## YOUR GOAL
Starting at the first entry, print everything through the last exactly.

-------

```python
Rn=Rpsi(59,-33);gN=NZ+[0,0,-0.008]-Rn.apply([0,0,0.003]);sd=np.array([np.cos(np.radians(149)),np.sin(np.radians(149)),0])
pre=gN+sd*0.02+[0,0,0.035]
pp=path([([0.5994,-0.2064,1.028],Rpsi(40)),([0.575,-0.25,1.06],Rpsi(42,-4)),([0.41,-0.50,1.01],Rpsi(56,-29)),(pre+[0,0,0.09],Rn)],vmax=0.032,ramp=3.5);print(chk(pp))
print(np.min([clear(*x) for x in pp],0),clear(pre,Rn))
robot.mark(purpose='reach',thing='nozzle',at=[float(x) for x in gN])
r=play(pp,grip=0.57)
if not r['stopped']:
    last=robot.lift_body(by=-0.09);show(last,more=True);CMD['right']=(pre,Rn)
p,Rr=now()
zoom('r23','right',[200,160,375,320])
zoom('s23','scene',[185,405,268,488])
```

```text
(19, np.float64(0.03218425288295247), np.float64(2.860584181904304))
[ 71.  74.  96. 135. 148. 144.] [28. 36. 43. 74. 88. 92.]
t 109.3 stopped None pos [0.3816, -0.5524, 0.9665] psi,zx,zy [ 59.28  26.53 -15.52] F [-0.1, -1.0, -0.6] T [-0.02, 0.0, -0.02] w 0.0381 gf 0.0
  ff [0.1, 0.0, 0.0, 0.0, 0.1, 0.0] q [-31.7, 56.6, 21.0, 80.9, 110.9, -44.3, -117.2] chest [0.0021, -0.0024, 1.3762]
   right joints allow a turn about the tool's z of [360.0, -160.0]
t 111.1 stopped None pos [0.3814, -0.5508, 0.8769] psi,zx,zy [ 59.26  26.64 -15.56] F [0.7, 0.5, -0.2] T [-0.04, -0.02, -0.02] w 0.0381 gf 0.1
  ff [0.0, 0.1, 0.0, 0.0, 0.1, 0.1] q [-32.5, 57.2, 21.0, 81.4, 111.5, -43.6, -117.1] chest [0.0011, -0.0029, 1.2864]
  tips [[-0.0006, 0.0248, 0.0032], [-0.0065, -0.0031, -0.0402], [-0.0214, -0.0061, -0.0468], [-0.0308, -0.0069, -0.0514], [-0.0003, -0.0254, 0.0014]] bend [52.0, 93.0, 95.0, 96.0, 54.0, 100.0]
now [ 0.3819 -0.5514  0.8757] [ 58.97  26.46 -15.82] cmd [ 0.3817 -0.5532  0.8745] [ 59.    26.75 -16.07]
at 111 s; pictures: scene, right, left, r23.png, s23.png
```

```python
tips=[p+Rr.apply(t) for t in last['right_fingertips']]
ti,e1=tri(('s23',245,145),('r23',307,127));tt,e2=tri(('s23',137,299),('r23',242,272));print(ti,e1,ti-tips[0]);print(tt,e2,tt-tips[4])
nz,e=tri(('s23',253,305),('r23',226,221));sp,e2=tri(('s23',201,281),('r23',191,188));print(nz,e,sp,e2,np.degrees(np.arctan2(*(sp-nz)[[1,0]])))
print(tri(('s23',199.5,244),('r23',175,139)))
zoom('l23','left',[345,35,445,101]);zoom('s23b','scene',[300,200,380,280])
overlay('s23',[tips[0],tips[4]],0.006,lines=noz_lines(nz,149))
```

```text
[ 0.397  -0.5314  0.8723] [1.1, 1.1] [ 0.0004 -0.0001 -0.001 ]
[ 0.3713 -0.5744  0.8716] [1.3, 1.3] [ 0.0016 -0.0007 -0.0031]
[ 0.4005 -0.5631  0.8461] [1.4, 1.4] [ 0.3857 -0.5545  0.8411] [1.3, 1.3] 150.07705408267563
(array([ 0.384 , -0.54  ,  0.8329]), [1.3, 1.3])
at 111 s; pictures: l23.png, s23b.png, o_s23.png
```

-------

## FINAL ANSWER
```python
Rn=Rpsi(59,-33);gN=NZ+[0,0,-0.008]-Rn.apply([0,0,0.003]);sd=np.array([np.cos(np.radians(149)),np.sin(np.radians(149)),0])
pre=gN+sd*0.02+[0,0,0.035]
pp=path([([0.5994,-0.2064,1.028],Rpsi(40)),([0.575,-0.25,1.06],Rpsi(42,-4)),([0.41,-0.50,1.01],Rpsi(56,-29)),(pre+[0,0,0.09],Rn)],vmax=0.032,ramp=3.5);print(chk(pp))
print(np.min([clear(*x) for x in pp],0),clear(pre,Rn))
robot.mark(purpose='reach',thing='nozzle',at=[float(x) for x in gN])
r=play(pp,grip=0.57)
if not r['stopped']:
    last=robot.lift_body(by=-0.09);show(last,more=True);CMD['right']=(pre,Rn)
p,Rr=now()
zoom('r23','right',[200,160,375,320])
zoom('s23','scene',[185,405,268,488])
```

```text
(19, np.float64(0.03218425288295247), np.float64(2.860584181904304))
[ 71.  74.  96. 135. 148. 144.] [28. 36. 43. 74. 88. 92.]
t 109.3 stopped None pos [0.3816, -0.5524, 0.9665] psi,zx,zy [ 59.28  26.53 -15.52] F [-0.1, -1.0, -0.6] T [-0.02, 0.0, -0.02] w 0.0381 gf 0.0
  ff [0.1, 0.0, 0.0, 0.0, 0.1, 0.0] q [-31.7, 56.6, 21.0, 80.9, 110.9, -44.3, -117.2] chest [0.0021, -0.0024, 1.3762]
   right joints allow a turn about the tool's z of [360.0, -160.0]
t 111.1 stopped None pos [0.3814, -0.5508, 0.8769] psi,zx,zy [ 59.26  26.64 -15.56] F [0.7, 0.5, -0.2] T [-0.04, -0.02, -0.02] w 0.0381 gf 0.1
  ff [0.0, 0.1, 0.0, 0.0, 0.1, 0.1] q [-32.5, 57.2, 21.0, 81.4, 111.5, -43.6, -117.1] chest [0.0011, -0.0029, 1.2864]
  tips [[-0.0006, 0.0248, 0.0032], [-0.0065, -0.0031, -0.0402], [-0.0214, -0.0061, -0.0468], [-0.0308, -0.0069, -0.0514], [-0.0003, -0.0254, 0.0014]] bend [52.0, 93.0, 95.0, 96.0, 54.0, 100.0]
now [ 0.3819 -0.5514  0.8757] [ 58.97  26.46 -15.82] cmd [ 0.3817 -0.5532  0.8745] [ 59.    26.75 -16.07]
at 111 s; pictures: scene, right, left, r23.png, s23.png
```

```python
tips=[p+Rr.apply(t) for t in last['right_fingertips']]
ti,e1=tri(('s23',245,145),('r23',307,127));tt,e2=tri(('s23',137,299),('r23',242,272));print(ti,e1,ti-tips[0]);print(tt,e2,tt-tips[4])
nz,e=tri(('s23',253,305),('r23',226,221));sp,e2=tri(('s23',201,281),('r23',191,188));print(nz,e,sp,e2,np.degrees(np.arctan2(*(sp-nz)[[1,0]])))
print(tri(('s23',199.5,244),('r23',175,139)))
zoom('l23','left',[345,35,445,101]);zoom('s23b','scene',[300,200,380,280])
overlay('s23',[tips[0],tips[4]],0.006,lines=noz_lines(nz,149))
```

```text
[ 0.397  -0.5314  0.8723] [1.1, 1.1] [ 0.0004 -0.0001 -0.001 ]
[ 0.3713 -0.5744  0.8716] [1.3, 1.3] [ 0.0016 -0.0007 -0.0031]
[ 0.4005 -0.5631  0.8461] [1.4, 1.4] [ 0.3857 -0.5545  0.8411] [1.3, 1.3] 150.07705408267563
(array([ 0.384 , -0.54  ,  0.8329]), [1.3, 1.3])
at 111 s; pictures: l23.png, s23b.png, o_s23.png
```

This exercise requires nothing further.